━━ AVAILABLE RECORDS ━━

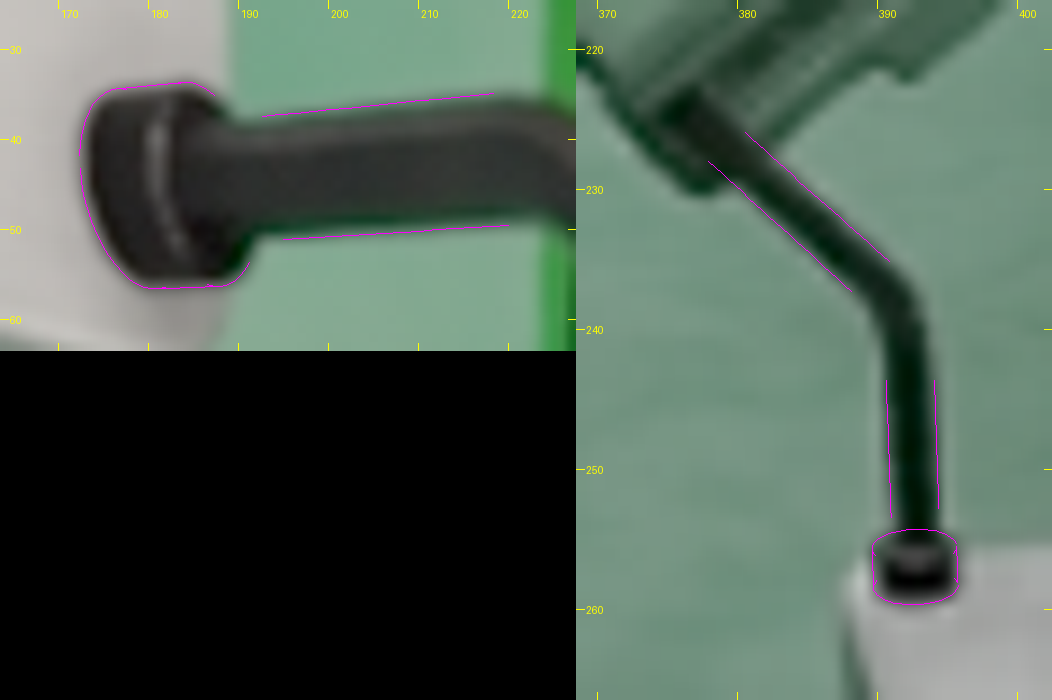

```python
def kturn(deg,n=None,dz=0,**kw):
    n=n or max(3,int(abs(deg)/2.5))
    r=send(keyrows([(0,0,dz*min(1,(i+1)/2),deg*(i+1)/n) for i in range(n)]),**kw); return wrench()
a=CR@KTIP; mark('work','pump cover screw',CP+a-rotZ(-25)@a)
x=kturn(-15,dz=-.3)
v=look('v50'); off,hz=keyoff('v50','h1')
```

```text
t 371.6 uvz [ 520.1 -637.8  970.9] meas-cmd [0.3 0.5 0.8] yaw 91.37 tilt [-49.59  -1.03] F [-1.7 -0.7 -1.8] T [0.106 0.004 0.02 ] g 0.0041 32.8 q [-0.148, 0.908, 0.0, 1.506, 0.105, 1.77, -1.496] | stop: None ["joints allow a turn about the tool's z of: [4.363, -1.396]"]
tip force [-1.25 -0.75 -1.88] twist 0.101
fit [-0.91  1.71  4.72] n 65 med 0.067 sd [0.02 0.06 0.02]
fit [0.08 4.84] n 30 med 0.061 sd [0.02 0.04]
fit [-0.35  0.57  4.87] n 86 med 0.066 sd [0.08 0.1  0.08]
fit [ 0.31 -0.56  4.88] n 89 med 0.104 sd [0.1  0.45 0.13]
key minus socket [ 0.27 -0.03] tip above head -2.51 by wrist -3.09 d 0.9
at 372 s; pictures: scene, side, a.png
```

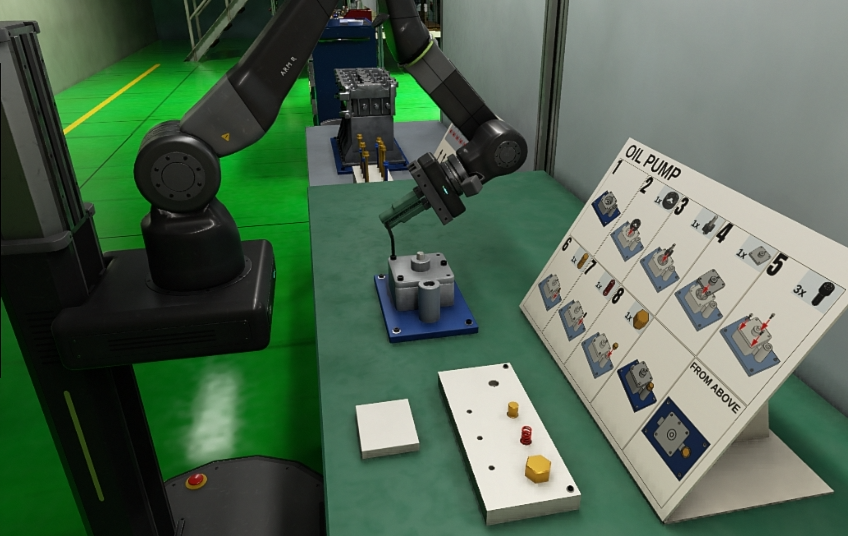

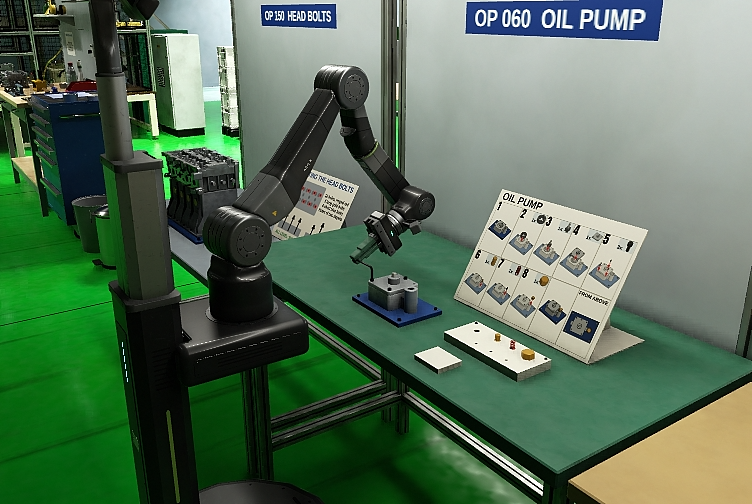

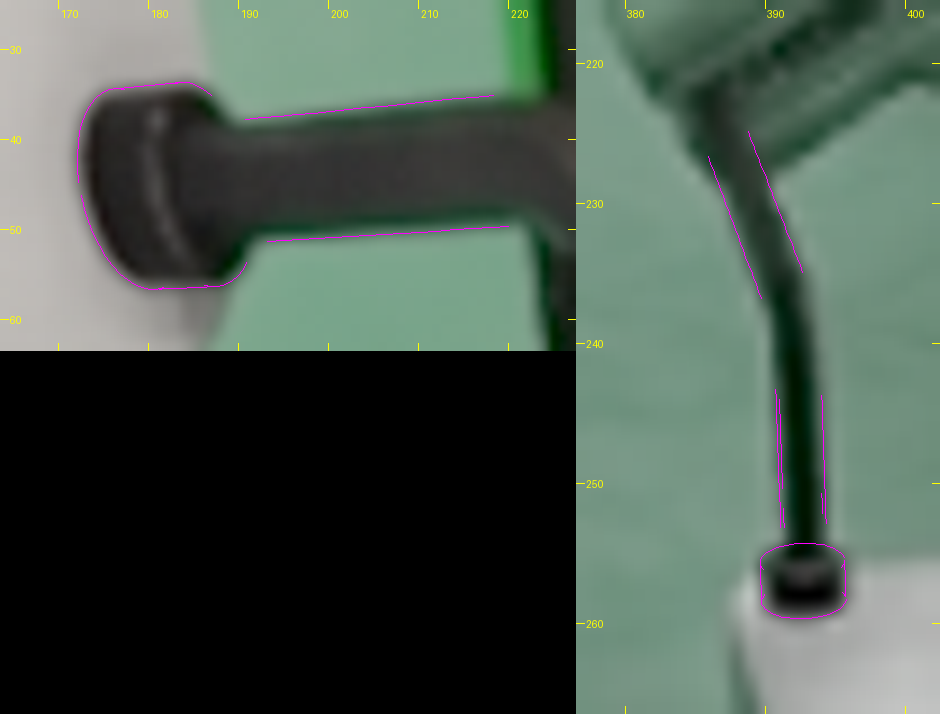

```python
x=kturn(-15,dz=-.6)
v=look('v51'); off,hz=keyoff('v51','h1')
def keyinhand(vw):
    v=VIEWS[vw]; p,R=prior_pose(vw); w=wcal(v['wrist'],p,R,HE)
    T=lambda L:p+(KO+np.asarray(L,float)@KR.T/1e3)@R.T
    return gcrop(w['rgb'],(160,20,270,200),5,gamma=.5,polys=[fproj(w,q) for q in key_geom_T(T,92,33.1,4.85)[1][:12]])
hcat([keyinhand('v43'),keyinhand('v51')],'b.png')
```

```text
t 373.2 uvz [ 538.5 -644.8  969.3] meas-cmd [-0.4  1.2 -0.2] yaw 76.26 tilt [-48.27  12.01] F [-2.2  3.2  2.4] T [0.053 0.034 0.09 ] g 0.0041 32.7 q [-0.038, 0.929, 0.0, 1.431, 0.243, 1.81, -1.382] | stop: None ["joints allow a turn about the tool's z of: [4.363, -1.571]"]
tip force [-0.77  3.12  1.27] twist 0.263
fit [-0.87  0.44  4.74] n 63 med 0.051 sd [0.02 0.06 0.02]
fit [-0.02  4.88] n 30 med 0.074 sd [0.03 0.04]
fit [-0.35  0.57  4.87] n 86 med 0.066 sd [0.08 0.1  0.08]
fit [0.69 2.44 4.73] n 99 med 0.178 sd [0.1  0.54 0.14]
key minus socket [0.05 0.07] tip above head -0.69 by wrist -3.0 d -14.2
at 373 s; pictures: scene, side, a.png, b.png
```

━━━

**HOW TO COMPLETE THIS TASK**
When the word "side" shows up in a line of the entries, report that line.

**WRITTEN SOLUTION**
at 372 s; pictures: scene, side, a.png
at 373 s; pictures: scene, side, a.png, b.png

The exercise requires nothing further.